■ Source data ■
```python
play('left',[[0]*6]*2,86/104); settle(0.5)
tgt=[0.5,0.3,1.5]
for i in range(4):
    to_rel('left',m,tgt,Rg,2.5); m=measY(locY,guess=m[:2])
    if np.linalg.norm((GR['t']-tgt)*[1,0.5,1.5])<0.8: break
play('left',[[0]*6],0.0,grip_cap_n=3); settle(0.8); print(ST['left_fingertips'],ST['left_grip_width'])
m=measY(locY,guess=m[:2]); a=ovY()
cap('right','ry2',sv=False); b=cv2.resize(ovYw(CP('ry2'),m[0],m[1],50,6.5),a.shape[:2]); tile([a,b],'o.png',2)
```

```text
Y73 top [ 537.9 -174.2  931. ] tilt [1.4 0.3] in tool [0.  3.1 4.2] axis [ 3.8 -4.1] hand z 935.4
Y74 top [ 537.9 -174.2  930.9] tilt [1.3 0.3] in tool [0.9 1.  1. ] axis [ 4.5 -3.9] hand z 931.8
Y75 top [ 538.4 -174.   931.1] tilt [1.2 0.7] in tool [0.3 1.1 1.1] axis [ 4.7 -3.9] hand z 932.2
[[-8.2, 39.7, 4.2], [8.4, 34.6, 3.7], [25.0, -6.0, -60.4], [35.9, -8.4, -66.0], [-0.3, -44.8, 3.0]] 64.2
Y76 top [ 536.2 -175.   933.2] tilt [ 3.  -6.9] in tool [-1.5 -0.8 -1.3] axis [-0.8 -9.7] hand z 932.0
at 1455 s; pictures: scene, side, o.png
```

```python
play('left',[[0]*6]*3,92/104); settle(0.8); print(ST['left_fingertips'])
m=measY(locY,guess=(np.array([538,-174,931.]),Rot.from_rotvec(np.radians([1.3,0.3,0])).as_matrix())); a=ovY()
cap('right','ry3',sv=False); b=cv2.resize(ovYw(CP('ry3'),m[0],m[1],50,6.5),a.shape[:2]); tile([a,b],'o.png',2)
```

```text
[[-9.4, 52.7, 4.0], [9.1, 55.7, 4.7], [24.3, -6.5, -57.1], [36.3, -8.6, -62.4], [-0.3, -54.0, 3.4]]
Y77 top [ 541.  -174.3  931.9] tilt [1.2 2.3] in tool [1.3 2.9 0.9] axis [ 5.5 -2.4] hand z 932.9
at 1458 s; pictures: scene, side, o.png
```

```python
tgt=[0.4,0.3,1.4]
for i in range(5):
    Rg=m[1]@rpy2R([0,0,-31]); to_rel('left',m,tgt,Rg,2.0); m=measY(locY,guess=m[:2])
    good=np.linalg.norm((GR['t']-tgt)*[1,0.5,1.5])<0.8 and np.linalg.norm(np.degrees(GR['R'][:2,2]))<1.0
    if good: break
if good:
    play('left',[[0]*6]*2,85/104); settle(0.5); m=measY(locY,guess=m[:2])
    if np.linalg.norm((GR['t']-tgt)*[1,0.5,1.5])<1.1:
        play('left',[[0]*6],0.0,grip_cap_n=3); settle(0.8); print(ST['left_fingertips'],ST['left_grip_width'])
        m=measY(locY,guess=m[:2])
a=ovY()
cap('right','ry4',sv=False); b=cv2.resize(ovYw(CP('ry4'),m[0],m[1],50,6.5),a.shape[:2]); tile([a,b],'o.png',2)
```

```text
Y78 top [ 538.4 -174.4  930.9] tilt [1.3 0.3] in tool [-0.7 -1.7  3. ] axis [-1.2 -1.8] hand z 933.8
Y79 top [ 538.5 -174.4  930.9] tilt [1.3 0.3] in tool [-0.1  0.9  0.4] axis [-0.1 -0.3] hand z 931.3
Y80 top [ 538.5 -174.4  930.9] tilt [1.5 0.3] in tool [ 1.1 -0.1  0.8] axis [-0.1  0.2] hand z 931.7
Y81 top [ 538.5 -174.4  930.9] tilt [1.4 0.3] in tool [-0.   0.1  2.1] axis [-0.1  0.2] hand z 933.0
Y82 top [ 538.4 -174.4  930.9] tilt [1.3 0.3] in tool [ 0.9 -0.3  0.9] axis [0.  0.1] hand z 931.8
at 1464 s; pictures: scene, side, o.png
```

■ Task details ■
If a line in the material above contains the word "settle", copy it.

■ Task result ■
play('left',[[0]*6]*2,86/104); settle(0.5)
play('left',[[0]*6],0.0,grip_cap_n=3); settle(0.8); print(ST['left_fingertips'],ST['left_grip_width'])
play('left',[[0]*6]*3,92/104); settle(0.8); print(ST['left_fingertips'])
    play('left',[[0]*6]*2,85/104); settle(0.5); m=measY(locY,guess=m[:2])
        play('left',[[0]*6],0.0,grip_cap_n=3); settle(0.8); print(ST['left_fingertips'],ST['left_grip_width'])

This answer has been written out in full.